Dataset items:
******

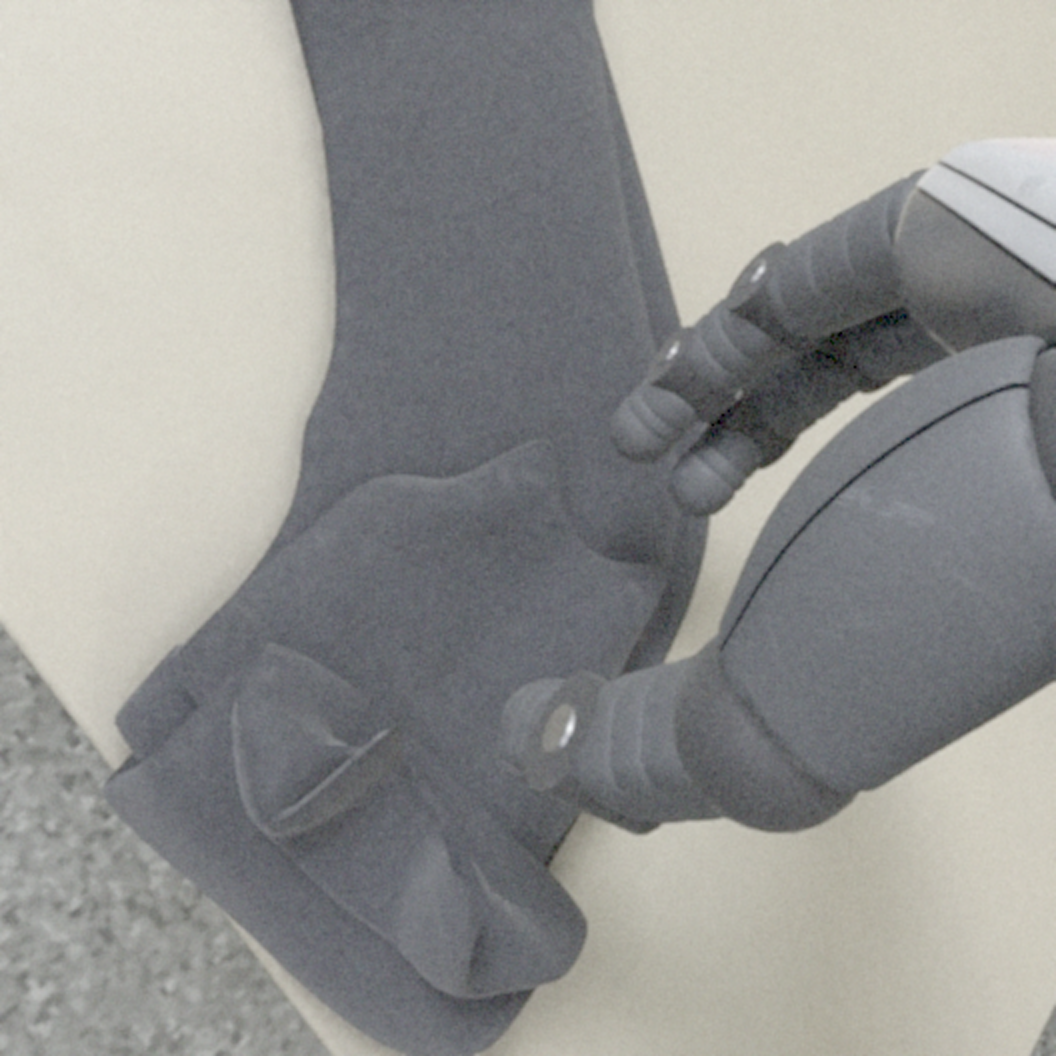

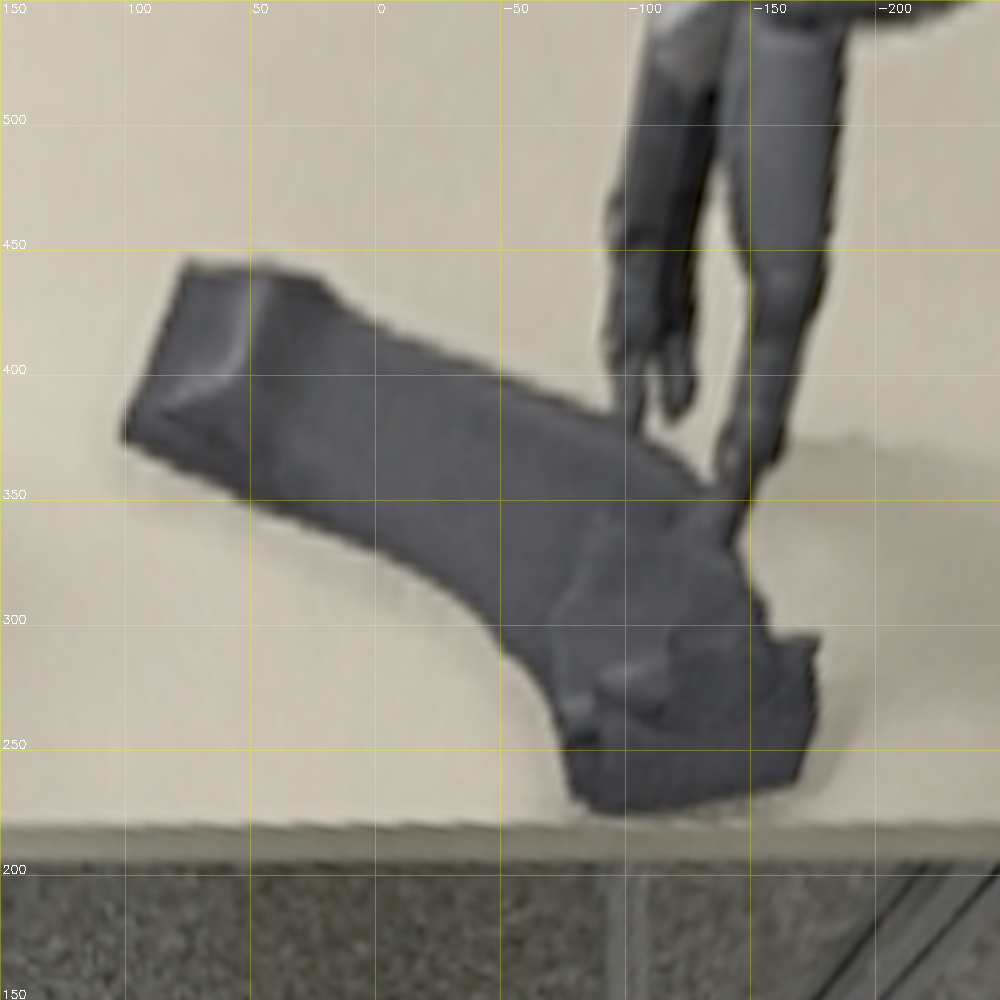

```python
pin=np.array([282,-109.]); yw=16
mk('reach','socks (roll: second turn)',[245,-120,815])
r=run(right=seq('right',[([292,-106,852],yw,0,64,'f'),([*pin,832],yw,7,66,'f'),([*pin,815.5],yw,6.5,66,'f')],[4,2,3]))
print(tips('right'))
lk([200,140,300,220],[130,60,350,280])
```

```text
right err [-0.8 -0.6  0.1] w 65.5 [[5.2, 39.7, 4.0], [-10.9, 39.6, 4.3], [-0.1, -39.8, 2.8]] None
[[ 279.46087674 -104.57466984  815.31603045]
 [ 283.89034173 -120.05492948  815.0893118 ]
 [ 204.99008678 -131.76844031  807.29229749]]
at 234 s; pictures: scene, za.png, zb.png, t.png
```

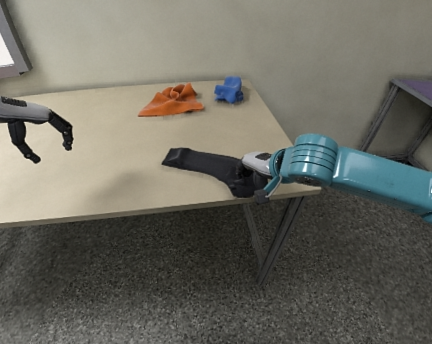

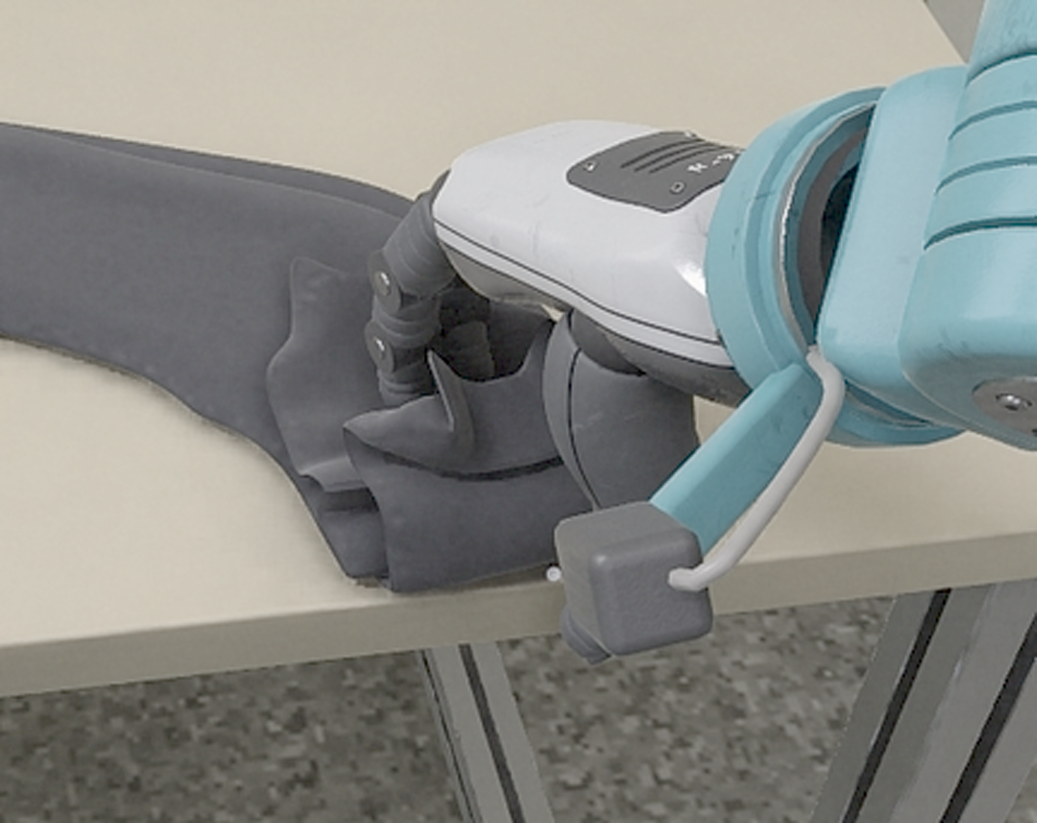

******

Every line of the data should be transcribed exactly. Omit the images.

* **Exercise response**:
```python
pin=np.array([282,-109.]); yw=16
mk('reach','socks (roll: second turn)',[245,-120,815])
r=run(right=seq('right',[([292,-106,852],yw,0,64,'f'),([*pin,832],yw,7,66,'f'),([*pin,815.5],yw,6.5,66,'f')],[4,2,3]))
print(tips('right'))
lk([200,140,300,220],[130,60,350,280])
```

```text
right err [-0.8 -0.6  0.1] w 65.5 [[5.2, 39.7, 4.0], [-10.9, 39.6, 4.3], [-0.1, -39.8, 2.8]] None
[[ 279.46087674 -104.57466984  815.31603045]
 [ 283.89034173 -120.05492948  815.0893118 ]
 [ 204.99008678 -131.76844031  807.29229749]]
at 234 s; pictures: scene, za.png, zb.png, t.png
```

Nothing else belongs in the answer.